C’est l’année 66-67 ; Anne a 19 ans, elle doit passer son oral de bac en septembre 66 et persuade Francis Jeanson de lui donner des cours de philo, pendant les vacances. Elle a aussi écrit à Godard aux Cahiers pour lui dire qu’elle aimait ses films « et l’homme qui les avait tournés ». Elle a déjà tourné elle-même avec Bresson « Au hasard Balthasar », l’an passé.
Godard et elle se sont croisés sans se rencontrer vraiment. Ils sont chacun tombés amoureux d’une image, d’une représentation fantasmatique de l’autre…
Cela ne va pas nuire à la rencontre réelle. La réalité rejoint la fiction.
On assiste alors à cette idylle, pendant un an, une année qui sera bien peu studieuse, en fait !
Anne a des problèmes avec sa mère et son grand-père (François Mauriac) pour faire accepter sa liaison avec Godard, se faire procurer la pilule etc.…
La famille finira par accepter le cinéaste et la différence d’âge (16 ans) avec Anne, car même s’il est très différent d’eux comme famille de pensée, il est de la même classe sociale, ce qui est très important. Ils ont aussi vécu dans des lieux identiques, durant leur enfance (notamment la Suisse).

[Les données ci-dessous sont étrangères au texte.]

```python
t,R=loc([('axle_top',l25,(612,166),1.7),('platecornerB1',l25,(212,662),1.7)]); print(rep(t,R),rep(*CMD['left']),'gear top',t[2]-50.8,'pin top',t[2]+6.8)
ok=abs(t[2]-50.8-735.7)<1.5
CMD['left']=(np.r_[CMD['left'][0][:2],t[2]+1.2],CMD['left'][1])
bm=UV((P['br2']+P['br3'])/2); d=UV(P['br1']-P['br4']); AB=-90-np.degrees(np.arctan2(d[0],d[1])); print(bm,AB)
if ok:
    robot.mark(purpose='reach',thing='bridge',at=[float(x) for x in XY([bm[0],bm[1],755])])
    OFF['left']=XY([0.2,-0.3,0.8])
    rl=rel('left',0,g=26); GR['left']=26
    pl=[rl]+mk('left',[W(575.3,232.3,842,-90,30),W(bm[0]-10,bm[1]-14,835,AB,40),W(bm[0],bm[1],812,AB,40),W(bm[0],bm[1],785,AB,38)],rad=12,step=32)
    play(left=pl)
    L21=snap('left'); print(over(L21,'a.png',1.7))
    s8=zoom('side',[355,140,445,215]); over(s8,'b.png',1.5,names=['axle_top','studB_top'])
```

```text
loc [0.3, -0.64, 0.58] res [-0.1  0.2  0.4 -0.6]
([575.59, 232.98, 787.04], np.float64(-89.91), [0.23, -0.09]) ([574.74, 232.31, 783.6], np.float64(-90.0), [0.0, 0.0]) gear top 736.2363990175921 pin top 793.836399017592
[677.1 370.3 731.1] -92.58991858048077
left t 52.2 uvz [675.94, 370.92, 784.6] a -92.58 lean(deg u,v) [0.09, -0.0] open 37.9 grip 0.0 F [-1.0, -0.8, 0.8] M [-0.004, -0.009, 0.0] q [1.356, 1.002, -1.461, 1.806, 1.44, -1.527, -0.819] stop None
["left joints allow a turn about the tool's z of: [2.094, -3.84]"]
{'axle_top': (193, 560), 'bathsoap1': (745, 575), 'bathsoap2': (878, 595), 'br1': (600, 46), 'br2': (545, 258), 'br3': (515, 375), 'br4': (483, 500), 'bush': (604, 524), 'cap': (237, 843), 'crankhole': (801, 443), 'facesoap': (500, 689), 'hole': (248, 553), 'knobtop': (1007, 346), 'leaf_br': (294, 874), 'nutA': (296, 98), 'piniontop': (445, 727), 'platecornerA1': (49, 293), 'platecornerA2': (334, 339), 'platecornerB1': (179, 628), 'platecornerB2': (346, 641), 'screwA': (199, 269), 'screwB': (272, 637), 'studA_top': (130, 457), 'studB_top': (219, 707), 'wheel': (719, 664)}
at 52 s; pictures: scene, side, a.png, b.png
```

On aime cette lecture qui se fait rapidement (le récit est simple, sans apprêt, agréable, souvent humoristique) mais dans la seconde partie, Anne et Jean-Luc attaquent une existence très mondaine, tourbillonnante, moins intéressante qu’au début. Ils se sont mariés, ce qu’Anne ne voulait pas, car elle n’a que vingt ans, et ne compte pas passer toute son existence avec cet homme.
A propos du tournage de la Chinoise, Anne ne comprend vraiment pas l’engouement de Godard pour Mao (non plus que les autres jeunes gens qui tournent avec elle), ni la signification du maoïsme. Ils trouvent les préceptes de Mao assez tartes. Mais cela semble n’avoir qu’une importance moindre. L’important est de tourner !! Le Godard que l’on découvre est complètement immature, facétieux, sentimental, utopique, bien que son intelligence et sa culture (disons son habitude de parler par citations, son sens de la formule brillante, et son art de mêler littérature et cinéma à la vie courante) soit fort séduisante pour une jeune fille, de 19-20 ans, encore scolarisée et avide d’apprendre. Et l’on comprend qu’Anne s’en laisse conter.
On est bien loin du Godard des « Histoires du cinéma », mais assez proche d’un personnage comme celui de Ferdinand -Pierrot le fou.